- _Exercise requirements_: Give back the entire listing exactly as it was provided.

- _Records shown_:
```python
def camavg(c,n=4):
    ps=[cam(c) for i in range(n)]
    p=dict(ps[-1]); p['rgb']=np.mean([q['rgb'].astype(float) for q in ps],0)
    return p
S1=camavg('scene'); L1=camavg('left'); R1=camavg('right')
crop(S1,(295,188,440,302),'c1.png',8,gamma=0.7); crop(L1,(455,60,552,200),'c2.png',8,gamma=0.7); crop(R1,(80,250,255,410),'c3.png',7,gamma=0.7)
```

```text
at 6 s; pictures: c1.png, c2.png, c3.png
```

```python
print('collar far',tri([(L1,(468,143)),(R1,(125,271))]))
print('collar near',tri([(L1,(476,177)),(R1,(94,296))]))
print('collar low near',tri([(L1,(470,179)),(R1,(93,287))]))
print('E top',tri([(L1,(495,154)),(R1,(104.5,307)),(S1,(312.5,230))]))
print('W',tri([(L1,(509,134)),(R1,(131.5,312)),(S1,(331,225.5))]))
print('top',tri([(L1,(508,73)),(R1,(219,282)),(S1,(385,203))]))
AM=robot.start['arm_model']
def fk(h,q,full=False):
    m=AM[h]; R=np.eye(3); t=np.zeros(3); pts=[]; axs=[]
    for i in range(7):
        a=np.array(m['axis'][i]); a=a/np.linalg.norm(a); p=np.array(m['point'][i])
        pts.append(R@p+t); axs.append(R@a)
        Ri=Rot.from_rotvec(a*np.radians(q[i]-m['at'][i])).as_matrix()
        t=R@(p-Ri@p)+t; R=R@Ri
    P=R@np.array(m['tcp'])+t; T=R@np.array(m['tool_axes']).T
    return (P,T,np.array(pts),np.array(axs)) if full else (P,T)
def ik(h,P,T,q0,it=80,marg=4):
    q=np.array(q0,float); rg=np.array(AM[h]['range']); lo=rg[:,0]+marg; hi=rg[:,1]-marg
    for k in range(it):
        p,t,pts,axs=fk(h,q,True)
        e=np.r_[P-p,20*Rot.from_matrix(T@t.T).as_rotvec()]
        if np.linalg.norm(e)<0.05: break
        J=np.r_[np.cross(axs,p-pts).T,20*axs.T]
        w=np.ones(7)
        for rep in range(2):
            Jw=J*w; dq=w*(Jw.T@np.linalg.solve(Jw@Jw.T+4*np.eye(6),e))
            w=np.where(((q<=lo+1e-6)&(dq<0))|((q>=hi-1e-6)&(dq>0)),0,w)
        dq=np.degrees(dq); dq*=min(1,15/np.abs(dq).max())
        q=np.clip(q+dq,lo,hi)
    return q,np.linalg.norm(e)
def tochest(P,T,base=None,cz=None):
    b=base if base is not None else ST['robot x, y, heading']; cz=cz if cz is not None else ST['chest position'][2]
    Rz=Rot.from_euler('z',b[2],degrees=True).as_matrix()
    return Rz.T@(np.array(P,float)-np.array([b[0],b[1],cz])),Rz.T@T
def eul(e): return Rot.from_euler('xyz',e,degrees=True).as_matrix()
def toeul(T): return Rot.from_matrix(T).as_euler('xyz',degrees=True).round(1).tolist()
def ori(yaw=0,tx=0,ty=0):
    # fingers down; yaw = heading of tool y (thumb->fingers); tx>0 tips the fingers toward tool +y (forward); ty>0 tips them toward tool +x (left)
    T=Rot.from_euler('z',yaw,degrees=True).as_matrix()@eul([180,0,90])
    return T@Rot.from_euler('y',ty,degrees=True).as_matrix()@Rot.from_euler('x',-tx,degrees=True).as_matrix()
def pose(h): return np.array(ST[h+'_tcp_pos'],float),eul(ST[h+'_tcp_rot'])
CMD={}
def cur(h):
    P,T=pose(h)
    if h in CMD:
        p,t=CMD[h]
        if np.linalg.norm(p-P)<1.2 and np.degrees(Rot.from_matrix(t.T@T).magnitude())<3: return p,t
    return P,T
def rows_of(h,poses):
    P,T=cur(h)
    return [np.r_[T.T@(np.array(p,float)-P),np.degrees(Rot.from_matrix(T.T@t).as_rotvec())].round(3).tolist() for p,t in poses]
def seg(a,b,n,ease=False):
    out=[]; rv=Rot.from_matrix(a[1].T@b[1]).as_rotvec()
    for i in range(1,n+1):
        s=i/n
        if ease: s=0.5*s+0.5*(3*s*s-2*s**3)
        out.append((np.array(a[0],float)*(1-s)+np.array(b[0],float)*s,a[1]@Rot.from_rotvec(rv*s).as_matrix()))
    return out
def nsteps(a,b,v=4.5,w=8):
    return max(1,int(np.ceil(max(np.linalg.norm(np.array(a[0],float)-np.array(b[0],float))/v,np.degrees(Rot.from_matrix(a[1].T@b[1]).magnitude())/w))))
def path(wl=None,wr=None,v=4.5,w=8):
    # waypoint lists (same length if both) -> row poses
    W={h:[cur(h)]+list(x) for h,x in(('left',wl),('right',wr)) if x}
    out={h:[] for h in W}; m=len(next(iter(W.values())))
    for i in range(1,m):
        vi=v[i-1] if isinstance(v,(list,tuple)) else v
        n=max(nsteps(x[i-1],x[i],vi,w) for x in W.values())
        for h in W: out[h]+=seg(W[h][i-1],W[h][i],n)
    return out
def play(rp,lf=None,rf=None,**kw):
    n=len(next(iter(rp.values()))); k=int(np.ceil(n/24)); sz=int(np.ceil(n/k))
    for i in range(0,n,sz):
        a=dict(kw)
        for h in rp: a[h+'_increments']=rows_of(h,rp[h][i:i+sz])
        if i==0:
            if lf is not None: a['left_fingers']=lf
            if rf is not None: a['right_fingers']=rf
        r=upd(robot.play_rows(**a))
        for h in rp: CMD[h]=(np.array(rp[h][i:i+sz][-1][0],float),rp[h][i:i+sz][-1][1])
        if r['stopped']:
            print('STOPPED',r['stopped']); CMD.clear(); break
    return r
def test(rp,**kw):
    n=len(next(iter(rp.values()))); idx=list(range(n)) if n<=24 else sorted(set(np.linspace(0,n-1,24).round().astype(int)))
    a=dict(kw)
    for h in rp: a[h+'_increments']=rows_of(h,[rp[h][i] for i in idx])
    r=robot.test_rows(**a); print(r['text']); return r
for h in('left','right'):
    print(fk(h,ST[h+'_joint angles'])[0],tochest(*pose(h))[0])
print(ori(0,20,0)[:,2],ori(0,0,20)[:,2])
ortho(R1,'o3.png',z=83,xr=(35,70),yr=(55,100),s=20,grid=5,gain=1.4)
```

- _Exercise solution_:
```python
def camavg(c,n=4):
    ps=[cam(c) for i in range(n)]
    p=dict(ps[-1]); p['rgb']=np.mean([q['rgb'].astype(float) for q in ps],0)
    return p
S1=camavg('scene'); L1=camavg('left'); R1=camavg('right')
crop(S1,(295,188,440,302),'c1.png',8,gamma=0.7); crop(L1,(455,60,552,200),'c2.png',8,gamma=0.7); crop(R1,(80,250,255,410),'c3.png',7,gamma=0.7)
```

```text
at 6 s; pictures: c1.png, c2.png, c3.png
```

```python
print('collar far',tri([(L1,(468,143)),(R1,(125,271))]))
print('collar near',tri([(L1,(476,177)),(R1,(94,296))]))
print('collar low near',tri([(L1,(470,179)),(R1,(93,287))]))
print('E top',tri([(L1,(495,154)),(R1,(104.5,307)),(S1,(312.5,230))]))
print('W',tri([(L1,(509,134)),(R1,(131.5,312)),(S1,(331,225.5))]))
print('top',tri([(L1,(508,73)),(R1,(219,282)),(S1,(385,203))]))
AM=robot.start['arm_model']
def fk(h,q,full=False):
    m=AM[h]; R=np.eye(3); t=np.zeros(3); pts=[]; axs=[]
    for i in range(7):
        a=np.array(m['axis'][i]); a=a/np.linalg.norm(a); p=np.array(m['point'][i])
        pts.append(R@p+t); axs.append(R@a)
        Ri=Rot.from_rotvec(a*np.radians(q[i]-m['at'][i])).as_matrix()
        t=R@(p-Ri@p)+t; R=R@Ri
    P=R@np.array(m['tcp'])+t; T=R@np.array(m['tool_axes']).T
    return (P,T,np.array(pts),np.array(axs)) if full else (P,T)
def ik(h,P,T,q0,it=80,marg=4):
    q=np.array(q0,float); rg=np.array(AM[h]['range']); lo=rg[:,0]+marg; hi=rg[:,1]-marg
    for k in range(it):
        p,t,pts,axs=fk(h,q,True)
        e=np.r_[P-p,20*Rot.from_matrix(T@t.T).as_rotvec()]
        if np.linalg.norm(e)<0.05: break
        J=np.r_[np.cross(axs,p-pts).T,20*axs.T]
        w=np.ones(7)
        for rep in range(2):
            Jw=J*w; dq=w*(Jw.T@np.linalg.solve(Jw@Jw.T+4*np.eye(6),e))
            w=np.where(((q<=lo+1e-6)&(dq<0))|((q>=hi-1e-6)&(dq>0)),0,w)
        dq=np.degrees(dq); dq*=min(1,15/np.abs(dq).max())
        q=np.clip(q+dq,lo,hi)
    return q,np.linalg.norm(e)
def tochest(P,T,base=None,cz=None):
    b=base if base is not None else ST['robot x, y, heading']; cz=cz if cz is not None else ST['chest position'][2]
    Rz=Rot.from_euler('z',b[2],degrees=True).as_matrix()
    return Rz.T@(np.array(P,float)-np.array([b[0],b[1],cz])),Rz.T@T
def eul(e): return Rot.from_euler('xyz',e,degrees=True).as_matrix()
def toeul(T): return Rot.from_matrix(T).as_euler('xyz',degrees=True).round(1).tolist()
def ori(yaw=0,tx=0,ty=0):
    # fingers down; yaw = heading of tool y (thumb->fingers); tx>0 tips the fingers toward tool +y (forward); ty>0 tips them toward tool +x (left)
    T=Rot.from_euler('z',yaw,degrees=True).as_matrix()@eul([180,0,90])
    return T@Rot.from_euler('y',ty,degrees=True).as_matrix()@Rot.from_euler('x',-tx,degrees=True).as_matrix()
def pose(h): return np.array(ST[h+'_tcp_pos'],float),eul(ST[h+'_tcp_rot'])
CMD={}
def cur(h):
    P,T=pose(h)
    if h in CMD:
        p,t=CMD[h]
        if np.linalg.norm(p-P)<1.2 and np.degrees(Rot.from_matrix(t.T@T).magnitude())<3: return p,t
    return P,T
def rows_of(h,poses):
    P,T=cur(h)
    return [np.r_[T.T@(np.array(p,float)-P),np.degrees(Rot.from_matrix(T.T@t).as_rotvec())].round(3).tolist() for p,t in poses]
def seg(a,b,n,ease=False):
    out=[]; rv=Rot.from_matrix(a[1].T@b[1]).as_rotvec()
    for i in range(1,n+1):
        s=i/n
        if ease: s=0.5*s+0.5*(3*s*s-2*s**3)
        out.append((np.array(a[0],float)*(1-s)+np.array(b[0],float)*s,a[1]@Rot.from_rotvec(rv*s).as_matrix()))
    return out
def nsteps(a,b,v=4.5,w=8):
    return max(1,int(np.ceil(max(np.linalg.norm(np.array(a[0],float)-np.array(b[0],float))/v,np.degrees(Rot.from_matrix(a[1].T@b[1]).magnitude())/w))))
def path(wl=None,wr=None,v=4.5,w=8):
    # waypoint lists (same length if both) -> row poses
    W={h:[cur(h)]+list(x) for h,x in(('left',wl),('right',wr)) if x}
    out={h:[] for h in W}; m=len(next(iter(W.values())))
    for i in range(1,m):
        vi=v[i-1] if isinstance(v,(list,tuple)) else v
        n=max(nsteps(x[i-1],x[i],vi,w) for x in W.values())
        for h in W: out[h]+=seg(W[h][i-1],W[h][i],n)
    return out
def play(rp,lf=None,rf=None,**kw):
    n=len(next(iter(rp.values()))); k=int(np.ceil(n/24)); sz=int(np.ceil(n/k))
    for i in range(0,n,sz):
        a=dict(kw)
        for h in rp: a[h+'_increments']=rows_of(h,rp[h][i:i+sz])
        if i==0:
            if lf is not None: a['left_fingers']=lf
            if rf is not None: a['right_fingers']=rf
        r=upd(robot.play_rows(**a))
        for h in rp: CMD[h]=(np.array(rp[h][i:i+sz][-1][0],float),rp[h][i:i+sz][-1][1])
        if r['stopped']:
            print('STOPPED',r['stopped']); CMD.clear(); break
    return r
def test(rp,**kw):
    n=len(next(iter(rp.values()))); idx=list(range(n)) if n<=24 else sorted(set(np.linspace(0,n-1,24).round().astype(int)))
    a=dict(kw)
    for h in rp: a[h+'_increments']=rows_of(h,[rp[h][i] for i in idx])
    r=robot.test_rows(**a); print(r['text']); return r
for h in('left','right'):
    print(fk(h,ST[h+'_joint angles'])[0],tochest(*pose(h))[0])
print(ori(0,20,0)[:,2],ori(0,0,20)[:,2])
ortho(R1,'o3.png',z=83,xr=(35,70),yr=(55,100),s=20,grid=5,gain=1.4)
```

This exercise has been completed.